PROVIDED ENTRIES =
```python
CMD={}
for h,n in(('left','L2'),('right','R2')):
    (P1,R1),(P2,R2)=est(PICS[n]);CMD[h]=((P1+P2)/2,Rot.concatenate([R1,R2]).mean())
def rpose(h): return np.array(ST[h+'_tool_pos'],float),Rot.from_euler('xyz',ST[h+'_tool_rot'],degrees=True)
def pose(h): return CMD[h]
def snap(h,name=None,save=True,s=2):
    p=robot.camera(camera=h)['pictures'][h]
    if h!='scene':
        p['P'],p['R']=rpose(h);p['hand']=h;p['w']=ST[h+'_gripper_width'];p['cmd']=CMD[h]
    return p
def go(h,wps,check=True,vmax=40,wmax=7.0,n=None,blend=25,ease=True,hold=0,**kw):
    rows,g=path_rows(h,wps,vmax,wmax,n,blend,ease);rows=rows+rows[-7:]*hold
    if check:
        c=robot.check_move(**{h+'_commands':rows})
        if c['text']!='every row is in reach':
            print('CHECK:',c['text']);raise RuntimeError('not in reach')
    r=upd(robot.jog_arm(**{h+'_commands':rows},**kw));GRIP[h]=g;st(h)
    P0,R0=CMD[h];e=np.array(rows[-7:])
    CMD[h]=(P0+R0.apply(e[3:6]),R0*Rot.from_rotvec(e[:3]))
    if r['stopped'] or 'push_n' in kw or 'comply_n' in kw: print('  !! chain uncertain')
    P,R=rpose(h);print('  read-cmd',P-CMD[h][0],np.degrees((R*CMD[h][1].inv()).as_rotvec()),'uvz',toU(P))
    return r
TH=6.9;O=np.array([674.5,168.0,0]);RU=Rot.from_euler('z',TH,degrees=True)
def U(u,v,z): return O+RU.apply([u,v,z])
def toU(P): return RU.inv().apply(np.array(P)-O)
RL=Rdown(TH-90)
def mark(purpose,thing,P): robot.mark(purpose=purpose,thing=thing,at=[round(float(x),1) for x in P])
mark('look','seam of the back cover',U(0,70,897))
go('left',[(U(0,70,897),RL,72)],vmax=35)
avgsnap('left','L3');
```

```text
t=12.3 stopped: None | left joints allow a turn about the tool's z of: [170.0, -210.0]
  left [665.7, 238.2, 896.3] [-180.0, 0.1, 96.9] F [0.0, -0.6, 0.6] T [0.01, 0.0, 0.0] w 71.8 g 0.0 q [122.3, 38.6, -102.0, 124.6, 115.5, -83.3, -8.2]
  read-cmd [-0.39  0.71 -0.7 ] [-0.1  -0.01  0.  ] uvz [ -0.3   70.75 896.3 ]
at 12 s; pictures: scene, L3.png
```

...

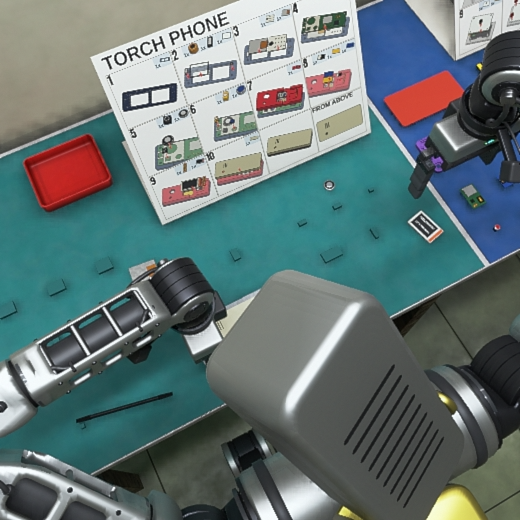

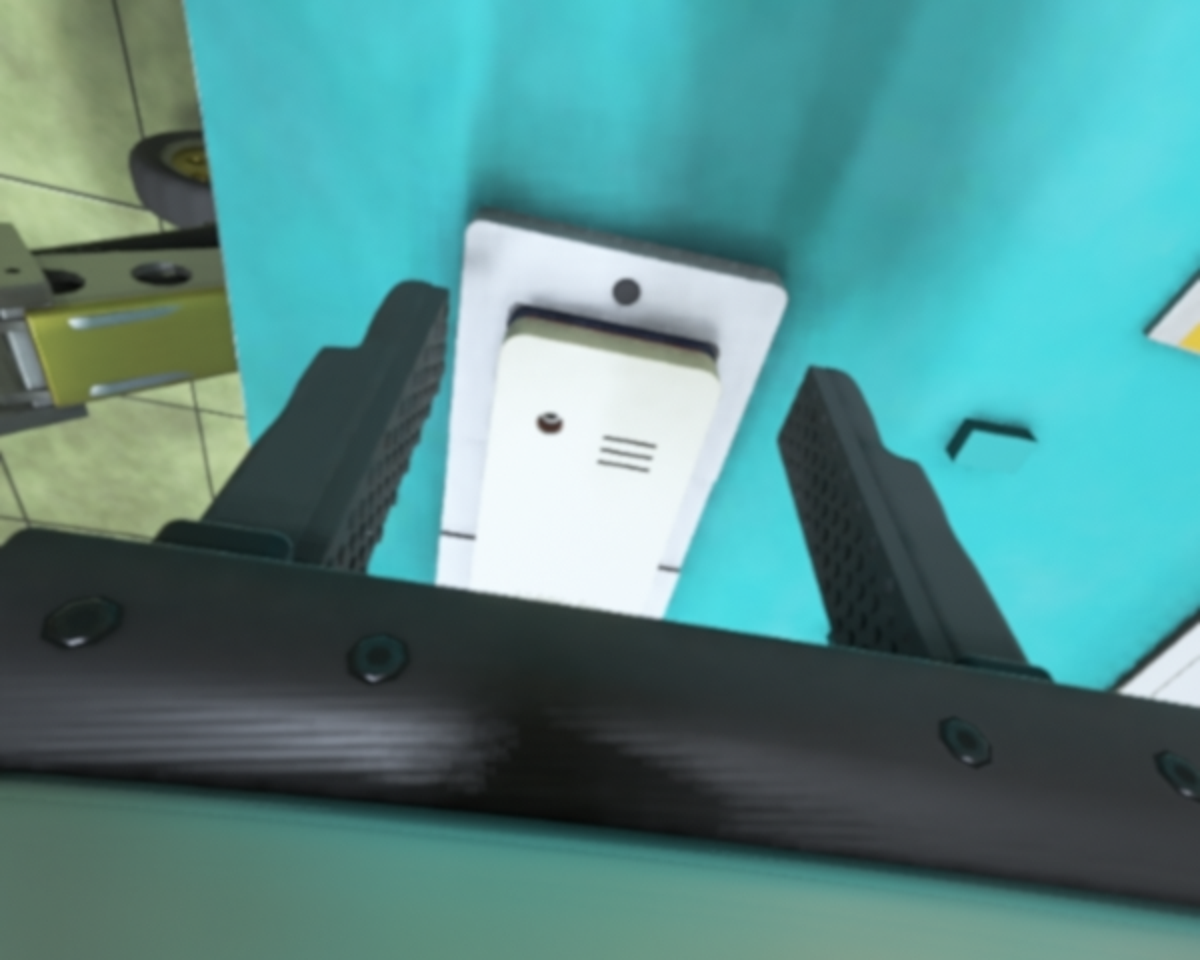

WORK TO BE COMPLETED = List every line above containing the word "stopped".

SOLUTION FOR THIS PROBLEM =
    if r['stopped'] or 'push_n' in kw or 'comply_n' in kw: print('  !! chain uncertain')
t=12.3 stopped: None | left joints allow a turn about the tool's z of: [170.0, -210.0]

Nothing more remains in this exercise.